実家にいた頃は母が温泉や銭湯が好きではないらしく、親とお風呂に入りに行くことはなかった。記憶にあるのは、祖父母の家に泊まった時、温泉施設にある家族風呂に行ったことくらいだ。
そのため、従兄弟や友人の家でのお泊まりや、修学旅行の時に、温泉や銭湯に行くたびワクワクしていた。
銭湯にどっぷりハマるようになったのは、大学生の時だ。
大学生活を過ごした熊本で、家の近くやアルバイト先の近くに銭湯があり、一人暮らしでシャワーばかりの生活になっていたことから、よく通うようになった。
お湯が気持ちいいのはもちろんだが、何よりどの銭湯も人が温かいという印象が強かった。
これは地域の人に愛されるよな…と思った。
アルバイト先の近くの『世安湯』は、熊本市内唯一の薪焚きらしく、壁際ではなく左右のカランに挟まれて真ん中に浴槽が飛び抜けている形がお気に入り。
熊本でもいろんな街に住んでみたいと思って3回も引っ越しをした自分だったが、引っ越しを通して住む街を決める条件の一つが「近くに銭湯があること」になった。
最後に住んだ家の近くにあった『大福湯』。一番通った場所だから、今も恋しい。
東京に引っ越す時も、もちろん地図で銭湯をチェックした。すると、高円寺・中野あたりに銭湯多い!と気付き、もともと気になる街でもあったため、高円寺に住むことにした。
気になった理由のひとつに、これも結局銭湯繋がりだが、『小杉湯』で撮影された地域の魅力を伝える取り組みのひとつである『URBAN SENTO』の映像だ。
大好きな映画『わたしは光をにぎっている』の中川監督と、主演の松本穂香さんのコラボが再び!ということで観たのだが、これをきっかけに高円寺が住みたい街候補になった。
銭湯と地域は本当に密接な関係にあって、人が集い、心と身体を癒してくれ、自分がどんな人間なのか関係なく居場所をくれるような所だと強く感じた。
おそらく一番通っている『上越泉』。
番台のご夫婦おばあちゃんがたくさんおしゃべりをしてくれ、仕事で疲れた夜もお湯と共に心が安らぐ。「これ常連さんにもらったから〜」とたまにチョコレートや飴玉をくれて、それだけで本当に温かい気持ちになる。

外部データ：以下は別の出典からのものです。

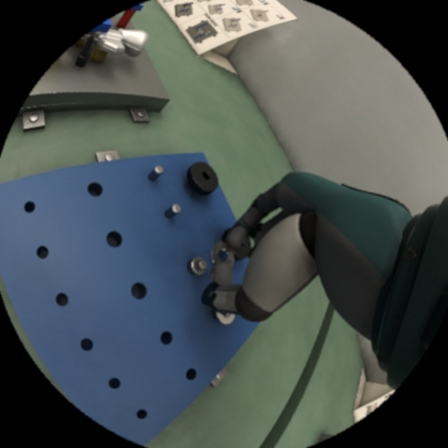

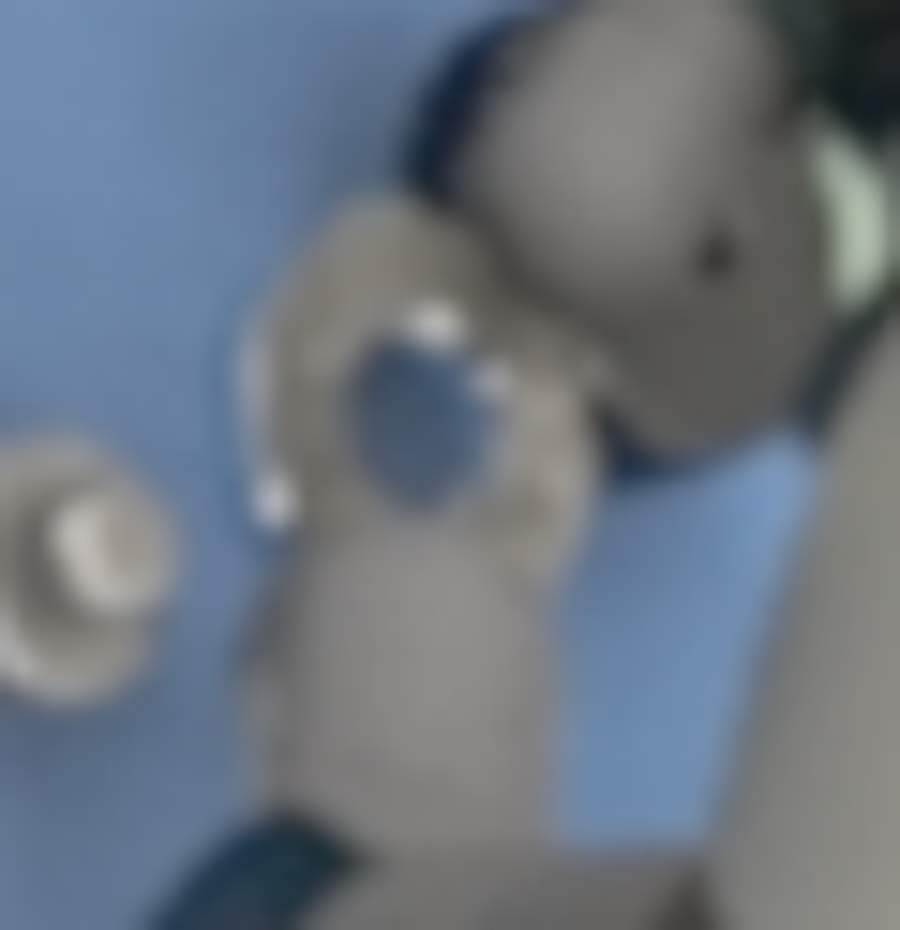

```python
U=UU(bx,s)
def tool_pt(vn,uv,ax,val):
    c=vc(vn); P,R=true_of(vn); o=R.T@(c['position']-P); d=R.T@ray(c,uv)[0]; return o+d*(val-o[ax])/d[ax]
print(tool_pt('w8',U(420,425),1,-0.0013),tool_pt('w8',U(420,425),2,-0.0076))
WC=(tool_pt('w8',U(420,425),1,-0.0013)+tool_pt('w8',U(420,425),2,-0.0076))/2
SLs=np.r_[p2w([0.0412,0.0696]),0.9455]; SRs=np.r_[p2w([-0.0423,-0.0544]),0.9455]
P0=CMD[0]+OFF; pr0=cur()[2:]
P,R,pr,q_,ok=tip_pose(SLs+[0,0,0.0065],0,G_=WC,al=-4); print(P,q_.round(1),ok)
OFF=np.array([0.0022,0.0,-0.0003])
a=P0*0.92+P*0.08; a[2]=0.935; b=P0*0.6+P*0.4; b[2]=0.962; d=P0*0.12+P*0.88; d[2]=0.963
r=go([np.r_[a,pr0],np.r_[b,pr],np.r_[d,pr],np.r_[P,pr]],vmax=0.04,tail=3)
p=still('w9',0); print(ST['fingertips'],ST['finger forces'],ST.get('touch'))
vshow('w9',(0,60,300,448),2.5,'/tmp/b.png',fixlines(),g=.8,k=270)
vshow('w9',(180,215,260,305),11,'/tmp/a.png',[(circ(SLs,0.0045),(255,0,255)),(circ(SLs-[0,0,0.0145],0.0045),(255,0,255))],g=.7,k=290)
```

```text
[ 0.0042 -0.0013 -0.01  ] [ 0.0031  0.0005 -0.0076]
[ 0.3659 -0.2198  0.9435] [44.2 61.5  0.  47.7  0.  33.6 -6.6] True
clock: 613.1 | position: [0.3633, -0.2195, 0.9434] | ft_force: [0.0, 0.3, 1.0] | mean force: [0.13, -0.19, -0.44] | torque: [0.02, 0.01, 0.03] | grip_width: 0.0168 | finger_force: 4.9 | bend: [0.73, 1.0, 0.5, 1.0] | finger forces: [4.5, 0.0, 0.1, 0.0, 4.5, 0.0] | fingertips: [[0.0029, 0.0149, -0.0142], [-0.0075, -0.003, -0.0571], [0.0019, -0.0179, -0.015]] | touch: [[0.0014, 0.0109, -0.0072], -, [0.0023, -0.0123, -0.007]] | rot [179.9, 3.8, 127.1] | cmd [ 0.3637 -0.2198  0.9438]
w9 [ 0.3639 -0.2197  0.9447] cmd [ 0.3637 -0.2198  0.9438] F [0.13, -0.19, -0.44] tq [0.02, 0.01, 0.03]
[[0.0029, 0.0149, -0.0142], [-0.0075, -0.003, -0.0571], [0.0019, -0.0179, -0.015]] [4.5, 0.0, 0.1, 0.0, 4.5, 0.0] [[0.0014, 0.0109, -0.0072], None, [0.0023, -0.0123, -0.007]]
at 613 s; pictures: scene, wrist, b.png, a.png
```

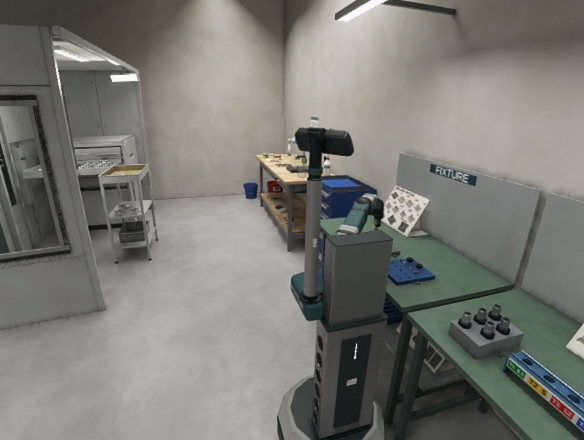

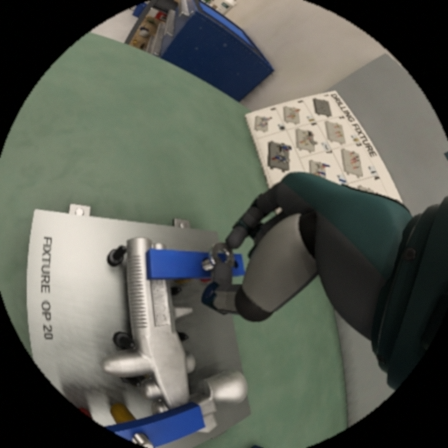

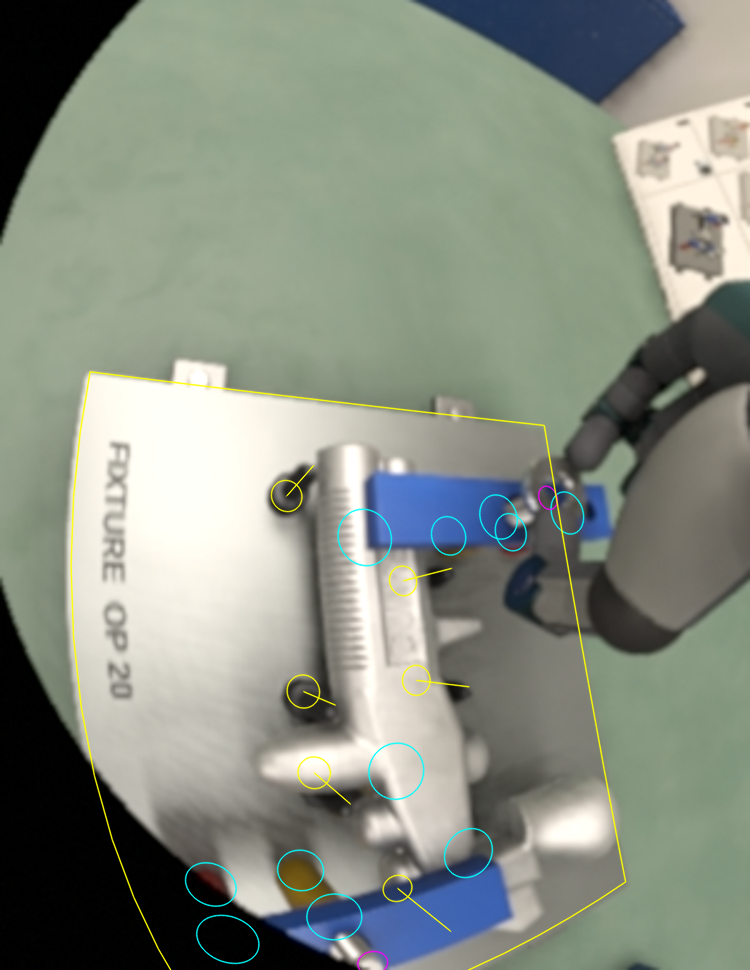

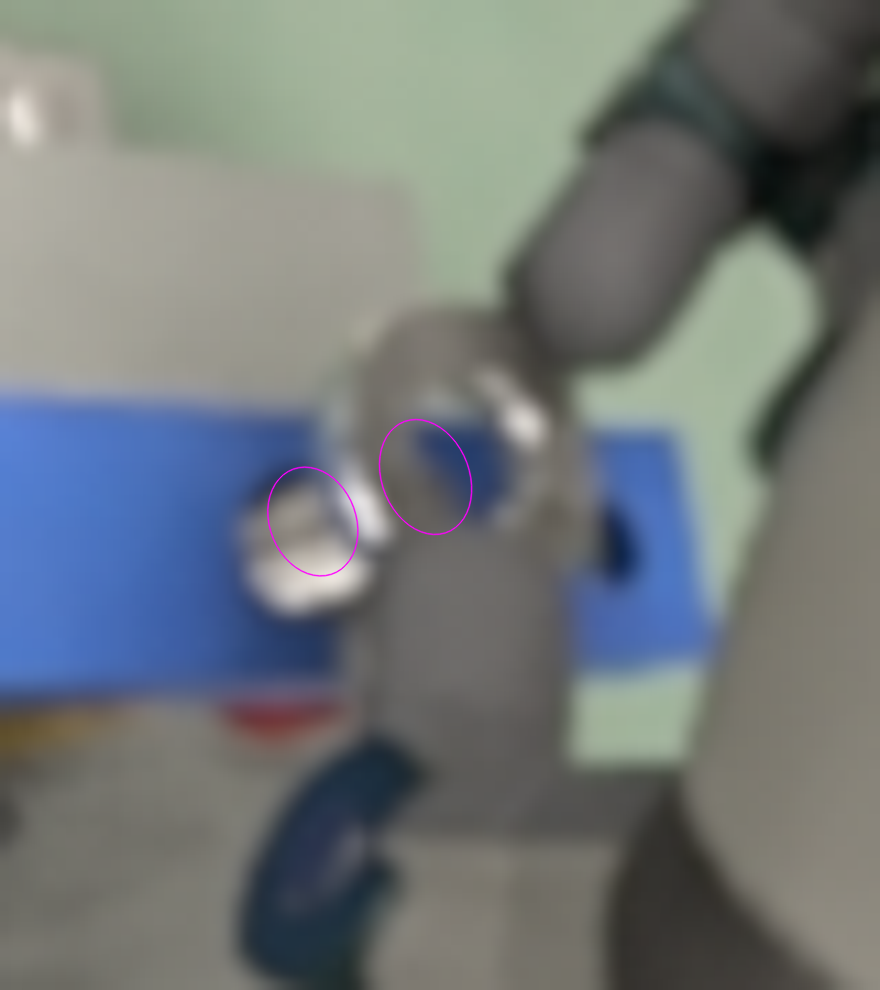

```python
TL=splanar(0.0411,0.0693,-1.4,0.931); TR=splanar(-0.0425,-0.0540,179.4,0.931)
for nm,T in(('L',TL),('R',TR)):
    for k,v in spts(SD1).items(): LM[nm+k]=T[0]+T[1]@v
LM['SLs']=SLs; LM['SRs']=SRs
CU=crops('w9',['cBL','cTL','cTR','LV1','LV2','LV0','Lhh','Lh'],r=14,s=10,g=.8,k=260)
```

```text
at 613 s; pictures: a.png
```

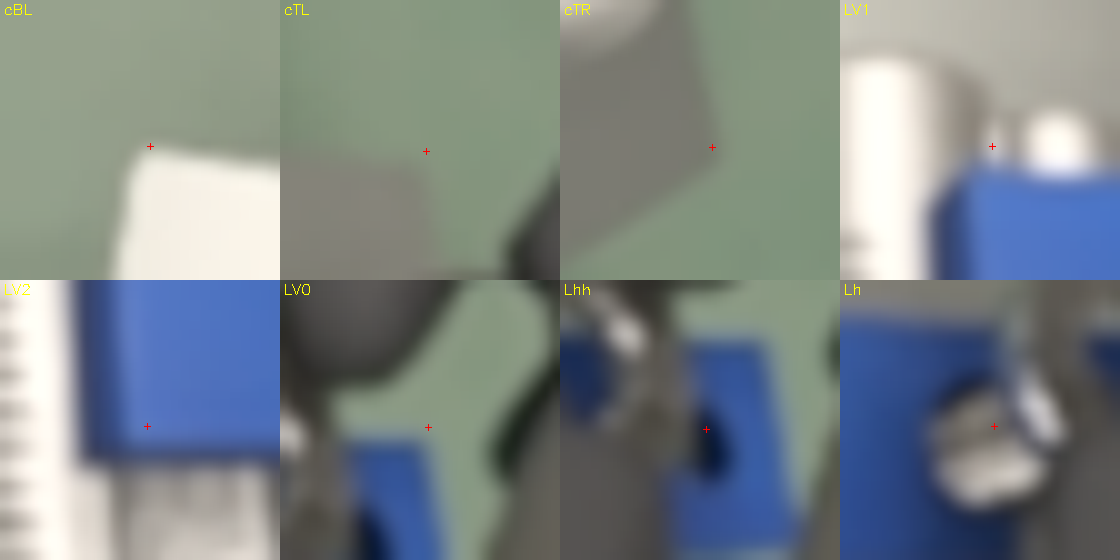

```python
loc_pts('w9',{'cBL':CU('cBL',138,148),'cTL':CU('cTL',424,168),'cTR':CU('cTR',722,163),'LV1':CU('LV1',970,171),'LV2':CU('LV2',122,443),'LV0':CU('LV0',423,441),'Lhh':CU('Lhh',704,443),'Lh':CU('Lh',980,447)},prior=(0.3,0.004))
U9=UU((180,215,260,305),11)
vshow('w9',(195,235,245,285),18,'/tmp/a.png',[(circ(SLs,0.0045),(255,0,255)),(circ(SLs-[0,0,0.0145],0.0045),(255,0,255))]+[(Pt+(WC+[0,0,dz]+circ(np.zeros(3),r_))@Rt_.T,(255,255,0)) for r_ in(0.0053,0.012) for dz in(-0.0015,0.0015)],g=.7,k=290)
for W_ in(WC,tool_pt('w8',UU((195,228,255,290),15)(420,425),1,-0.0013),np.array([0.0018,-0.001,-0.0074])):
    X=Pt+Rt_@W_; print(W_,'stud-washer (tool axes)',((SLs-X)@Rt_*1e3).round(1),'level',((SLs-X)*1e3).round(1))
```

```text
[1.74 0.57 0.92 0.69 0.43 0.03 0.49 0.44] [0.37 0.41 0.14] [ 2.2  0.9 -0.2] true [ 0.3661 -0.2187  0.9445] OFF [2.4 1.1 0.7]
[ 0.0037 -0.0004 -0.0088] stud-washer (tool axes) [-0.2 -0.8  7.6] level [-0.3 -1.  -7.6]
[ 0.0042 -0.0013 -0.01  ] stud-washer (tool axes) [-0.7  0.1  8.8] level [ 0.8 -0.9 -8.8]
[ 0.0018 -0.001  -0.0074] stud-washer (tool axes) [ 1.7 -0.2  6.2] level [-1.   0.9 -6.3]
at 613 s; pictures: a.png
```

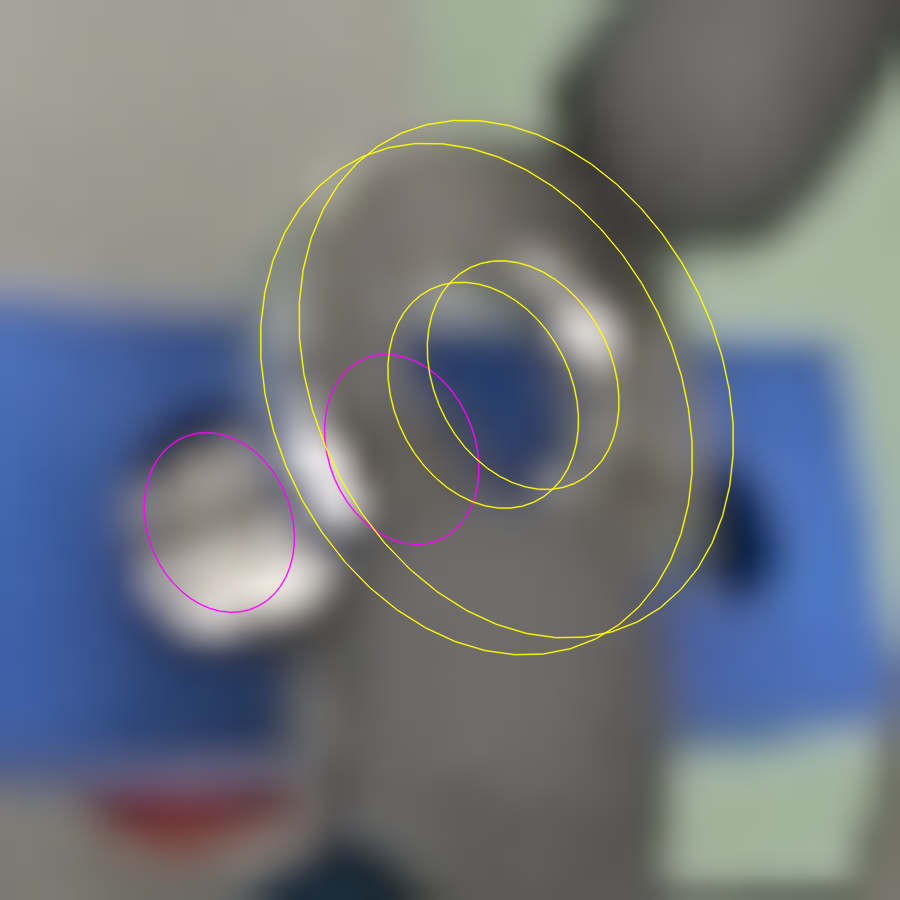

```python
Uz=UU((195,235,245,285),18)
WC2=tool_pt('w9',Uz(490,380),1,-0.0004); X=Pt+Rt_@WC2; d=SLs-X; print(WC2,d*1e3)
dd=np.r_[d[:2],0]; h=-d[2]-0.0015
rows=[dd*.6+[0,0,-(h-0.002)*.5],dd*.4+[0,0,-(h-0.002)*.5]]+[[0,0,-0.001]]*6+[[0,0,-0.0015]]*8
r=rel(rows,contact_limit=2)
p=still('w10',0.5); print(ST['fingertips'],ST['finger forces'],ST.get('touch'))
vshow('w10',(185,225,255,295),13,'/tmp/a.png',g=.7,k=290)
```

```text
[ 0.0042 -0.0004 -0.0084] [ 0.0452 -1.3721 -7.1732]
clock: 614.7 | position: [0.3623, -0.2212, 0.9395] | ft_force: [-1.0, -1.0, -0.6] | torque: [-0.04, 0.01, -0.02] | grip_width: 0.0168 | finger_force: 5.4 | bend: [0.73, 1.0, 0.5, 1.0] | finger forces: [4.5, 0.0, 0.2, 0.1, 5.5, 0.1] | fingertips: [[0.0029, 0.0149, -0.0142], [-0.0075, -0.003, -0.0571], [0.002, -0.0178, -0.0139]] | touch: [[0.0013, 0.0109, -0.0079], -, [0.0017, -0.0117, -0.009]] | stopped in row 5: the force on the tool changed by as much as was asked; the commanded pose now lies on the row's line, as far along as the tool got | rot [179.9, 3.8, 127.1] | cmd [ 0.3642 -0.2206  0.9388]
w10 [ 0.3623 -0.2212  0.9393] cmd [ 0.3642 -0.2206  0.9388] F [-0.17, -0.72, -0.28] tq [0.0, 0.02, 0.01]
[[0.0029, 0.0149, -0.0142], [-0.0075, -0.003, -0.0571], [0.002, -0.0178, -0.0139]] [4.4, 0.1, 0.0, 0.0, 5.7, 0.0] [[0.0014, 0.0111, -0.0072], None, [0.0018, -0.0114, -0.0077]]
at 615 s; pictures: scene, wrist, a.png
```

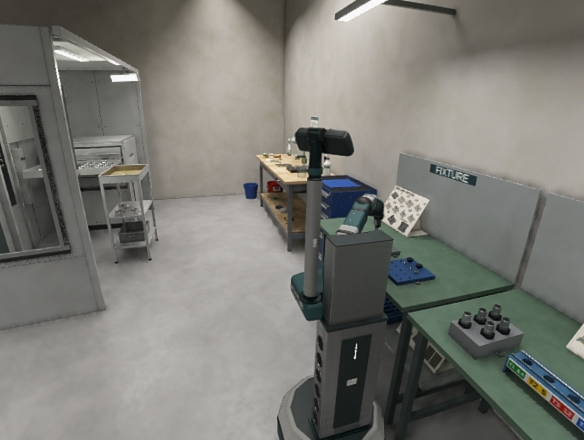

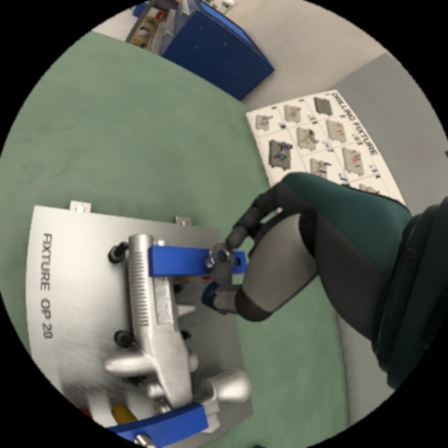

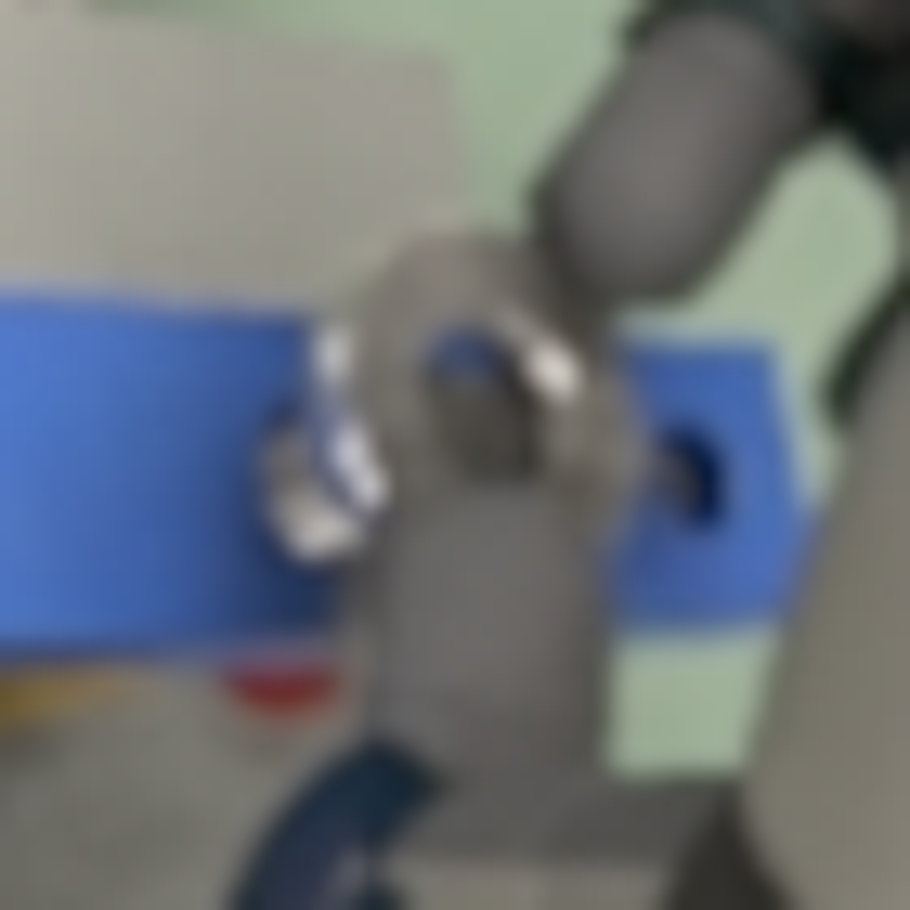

映画を観に行ったり、買い物に行ったりするときも、その街の銭湯をチェックする。
江戸川区に住む友人の家の近くに2階建ての銭湯があったり、住宅街の中にあり近所の方で毎日賑わっていそうな場所など、街によって銭湯の雰囲気が違うのも楽しい。
特に東中野エリアに湯もサウナも種類豊富で面白く、別の街の銭湯好きも集まっているような銭湯がいくつかある。
東中野に引っ越したら、毎日通ってしまいそうだ。
銭湯の何が好きかと言われると、お湯が気持ち良くて癒されるというのが一番の理由かもしれないが、
銭湯の中にいる人はとても穏やかな表情をしていて、銭湯だけの温かい空気が流れている気がするということもある。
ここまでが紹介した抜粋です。